Anya menatap Kai, terkejut sekaligus bahagia. Ia tidak pernah menyangka Kai memiliki perasaan yang sama dengannya.
“Aku… aku juga menyukaimu, Kai,” jawab Anya, suaranya bergetar.
Kai tersenyum lebar. Ia meraih tangan Anya dan menggenggamnya erat. Di bawah cahaya bulan, tatapan mereka bertemu. Anya merasakan kehangatan menjalar ke seluruh tubuhnya.
Tiba-tiba, ponsel Anya berdering. Itu adalah notifikasi dari Eros. Ia melihat layar ponselnya, terkejut dengan pesan yang ditampilkan.
“Cinta adalah ketika kau menemukan seseorang yang membuatmu ingin menjadi versi terbaik dari dirimu sendiri.”
Anya menatap Kai, lalu kembali ke layar ponselnya.
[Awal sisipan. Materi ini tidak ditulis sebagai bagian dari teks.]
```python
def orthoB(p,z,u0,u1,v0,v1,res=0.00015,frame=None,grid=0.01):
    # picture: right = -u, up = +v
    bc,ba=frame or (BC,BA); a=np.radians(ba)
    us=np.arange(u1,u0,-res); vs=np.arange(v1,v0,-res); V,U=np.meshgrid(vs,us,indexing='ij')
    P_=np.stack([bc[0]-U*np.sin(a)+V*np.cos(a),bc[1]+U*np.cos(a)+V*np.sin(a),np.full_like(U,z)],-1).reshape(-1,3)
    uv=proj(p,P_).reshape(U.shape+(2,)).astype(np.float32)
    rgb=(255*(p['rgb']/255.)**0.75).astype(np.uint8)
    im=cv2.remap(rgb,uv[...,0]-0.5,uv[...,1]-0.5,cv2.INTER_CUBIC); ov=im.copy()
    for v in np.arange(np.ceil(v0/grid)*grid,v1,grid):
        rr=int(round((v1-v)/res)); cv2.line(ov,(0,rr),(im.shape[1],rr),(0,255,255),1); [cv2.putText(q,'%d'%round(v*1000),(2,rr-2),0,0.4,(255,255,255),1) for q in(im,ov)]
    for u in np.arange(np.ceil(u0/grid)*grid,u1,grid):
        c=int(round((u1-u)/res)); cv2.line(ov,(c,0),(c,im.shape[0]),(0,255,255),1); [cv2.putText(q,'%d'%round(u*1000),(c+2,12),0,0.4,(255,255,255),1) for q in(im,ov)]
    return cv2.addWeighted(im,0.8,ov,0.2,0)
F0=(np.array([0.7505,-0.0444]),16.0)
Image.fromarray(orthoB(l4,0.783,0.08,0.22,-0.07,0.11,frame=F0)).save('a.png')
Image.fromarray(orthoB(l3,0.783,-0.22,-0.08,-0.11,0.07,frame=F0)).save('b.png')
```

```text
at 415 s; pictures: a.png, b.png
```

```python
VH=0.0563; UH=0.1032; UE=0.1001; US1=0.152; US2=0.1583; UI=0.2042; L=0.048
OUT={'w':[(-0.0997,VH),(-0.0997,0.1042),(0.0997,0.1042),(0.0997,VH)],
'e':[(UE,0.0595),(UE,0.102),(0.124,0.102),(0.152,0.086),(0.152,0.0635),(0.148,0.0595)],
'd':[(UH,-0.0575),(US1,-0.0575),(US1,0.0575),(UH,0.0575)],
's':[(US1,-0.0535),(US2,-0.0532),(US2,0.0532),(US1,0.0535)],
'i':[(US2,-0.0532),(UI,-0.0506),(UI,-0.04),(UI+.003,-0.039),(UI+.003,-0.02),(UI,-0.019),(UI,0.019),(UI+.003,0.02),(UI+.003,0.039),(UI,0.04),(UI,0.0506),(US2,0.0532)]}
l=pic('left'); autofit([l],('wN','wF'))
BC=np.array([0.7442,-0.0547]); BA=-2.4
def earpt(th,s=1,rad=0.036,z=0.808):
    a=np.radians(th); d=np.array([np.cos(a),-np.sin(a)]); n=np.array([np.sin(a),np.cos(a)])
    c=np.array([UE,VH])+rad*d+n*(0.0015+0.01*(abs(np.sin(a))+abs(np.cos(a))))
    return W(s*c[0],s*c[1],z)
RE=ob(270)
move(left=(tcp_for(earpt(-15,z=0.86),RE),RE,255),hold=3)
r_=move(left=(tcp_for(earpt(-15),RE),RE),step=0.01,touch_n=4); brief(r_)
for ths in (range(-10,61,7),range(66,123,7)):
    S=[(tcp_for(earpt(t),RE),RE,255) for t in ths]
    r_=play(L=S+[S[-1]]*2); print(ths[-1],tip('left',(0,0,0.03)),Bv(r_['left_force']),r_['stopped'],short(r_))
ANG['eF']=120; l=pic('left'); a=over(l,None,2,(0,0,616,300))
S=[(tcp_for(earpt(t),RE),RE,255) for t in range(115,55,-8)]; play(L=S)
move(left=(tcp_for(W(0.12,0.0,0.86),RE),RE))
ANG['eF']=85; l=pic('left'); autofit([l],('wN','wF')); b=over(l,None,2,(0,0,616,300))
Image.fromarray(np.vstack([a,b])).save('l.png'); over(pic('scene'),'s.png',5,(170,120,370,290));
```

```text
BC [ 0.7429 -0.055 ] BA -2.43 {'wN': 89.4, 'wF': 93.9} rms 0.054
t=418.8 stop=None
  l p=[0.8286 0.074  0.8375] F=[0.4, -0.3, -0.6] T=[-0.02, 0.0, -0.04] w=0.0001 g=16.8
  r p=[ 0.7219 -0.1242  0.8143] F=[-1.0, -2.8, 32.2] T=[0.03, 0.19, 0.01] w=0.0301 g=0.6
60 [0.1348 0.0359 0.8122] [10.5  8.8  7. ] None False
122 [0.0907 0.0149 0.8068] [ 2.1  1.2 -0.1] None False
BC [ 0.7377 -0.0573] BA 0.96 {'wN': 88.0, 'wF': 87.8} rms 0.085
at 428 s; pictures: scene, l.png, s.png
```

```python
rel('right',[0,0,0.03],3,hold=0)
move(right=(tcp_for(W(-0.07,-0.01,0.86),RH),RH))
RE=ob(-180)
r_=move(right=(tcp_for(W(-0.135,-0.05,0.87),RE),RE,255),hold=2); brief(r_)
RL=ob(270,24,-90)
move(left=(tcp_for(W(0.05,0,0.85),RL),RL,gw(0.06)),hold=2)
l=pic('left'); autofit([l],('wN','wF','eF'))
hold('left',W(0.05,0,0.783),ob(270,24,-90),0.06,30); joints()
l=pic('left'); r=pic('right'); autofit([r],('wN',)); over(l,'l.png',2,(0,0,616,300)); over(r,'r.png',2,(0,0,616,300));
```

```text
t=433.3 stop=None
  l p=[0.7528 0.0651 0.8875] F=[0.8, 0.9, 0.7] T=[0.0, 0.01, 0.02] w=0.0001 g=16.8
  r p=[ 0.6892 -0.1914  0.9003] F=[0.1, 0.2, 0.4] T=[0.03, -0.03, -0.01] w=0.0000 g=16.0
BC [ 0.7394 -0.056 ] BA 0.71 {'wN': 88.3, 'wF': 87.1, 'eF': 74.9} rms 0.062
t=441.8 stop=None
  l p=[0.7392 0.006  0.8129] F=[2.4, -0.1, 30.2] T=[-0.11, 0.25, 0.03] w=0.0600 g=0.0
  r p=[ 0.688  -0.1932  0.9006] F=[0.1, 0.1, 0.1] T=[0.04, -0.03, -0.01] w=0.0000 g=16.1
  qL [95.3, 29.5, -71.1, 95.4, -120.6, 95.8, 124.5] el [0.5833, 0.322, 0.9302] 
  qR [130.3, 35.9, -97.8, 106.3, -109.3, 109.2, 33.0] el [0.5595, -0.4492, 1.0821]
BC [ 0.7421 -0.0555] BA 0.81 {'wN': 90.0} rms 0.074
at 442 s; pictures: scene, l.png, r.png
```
Ia menyadari bahwa Eros tidak hanya memberikan jawaban, tetapi juga belajar dari interaksinya dengan Kai. Ia telah menyaksikan, melalui jaringan neuralnya, bagaimana cinta itu tumbuh di antara mereka.
Anya mematikan ponselnya dan meletakkannya di sakunya. Ia tidak lagi membutuhkan kode atau algoritma untuk memahami cinta. Ia merasakannya, nyata dan kuat, dalam genggaman tangan Kai dan dalam debaran jantungnya.
Malam itu, Anya belajar bahwa cinta tidak bisa didefinisikan hanya dengan data dan statistik. Cinta adalah tentang koneksi, kerentanan, dan keberanian untuk membuka hati. Dan terkadang, cinta yang paling indah ditemukan bukan di ujung jaringan neural, tetapi di mata seseorang yang selalu ada di sampingmu. Mungkin Eros telah membantunya membuka mata, tetapi hatinya sendiri yang akhirnya memutuskan untuk melihat.